Many observers have been left gravely concerned about President Donald Trump’s response to the Coronavirus — or more accurately, the lack thereof. It took him weeks to declare a national emergency over the situation, and the delay was reportedly at least in part because of concern over the declaration’s potential effect on the public image of his administration. Leaders like former President Barack Obama have been helping pick up the slack left by Trump, who, according to polls, is not trusted by majorities of the U.S. This Wednesday, Obama shared an informative message about the future of the “social distancing” that Americans have been told to undertake to curtail Coronavirus spread.
Liking to a piece from The Washington Post, Obama shared:
‘As communities have begun to recognize the importance of social distancing measures to “flatten the curve” on COVID-19 transmission, here’s a sober but useful primer on what we should expect in the coming months:’
In the meantime, remember to check up by phone on elderly or vulnerable friends and neighbors who may need our help.
— Barack Obama (@BarackObama) March 18, 2020
The article, from doctors at the University of Pennsylvania, outlines how the social distancing demands may stick around for awhile after some people may expect. There may even be repeated rounds of social distancing demands, they explain, because — as has taken place in past outbreaks — people’s reintegration into each other’s lives may spark spurts in outbreaks of the virus.
Thus, the article’s authors explain:
‘We need to be thinking in terms of months, not weeks. We need to stop picturing that ubiquitous “flatten the curve” chart and start imagining a roller coaster.’

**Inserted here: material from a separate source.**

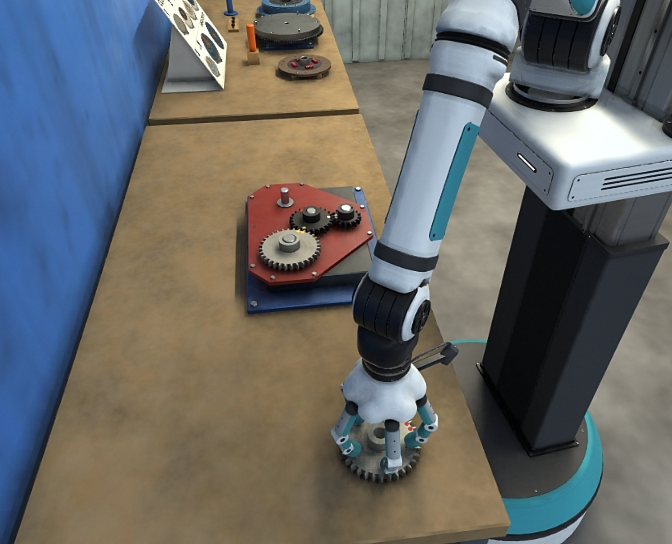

President Trump himself acknowledged this potential long haul fight at a recent press conference. He commented that the active emergency state currently in place across the U.S. could last until July or August, although to be clear, any current estimates are just that — estimates. Many officials are definitely gearing up for a long struggle, however, because many schools have been closed not just for a week or two but for the entirety of the rest of the term/school year.
The Senate is gearing up to pass a Coronavirus relief package this week that will support some of those left out of work and struggling.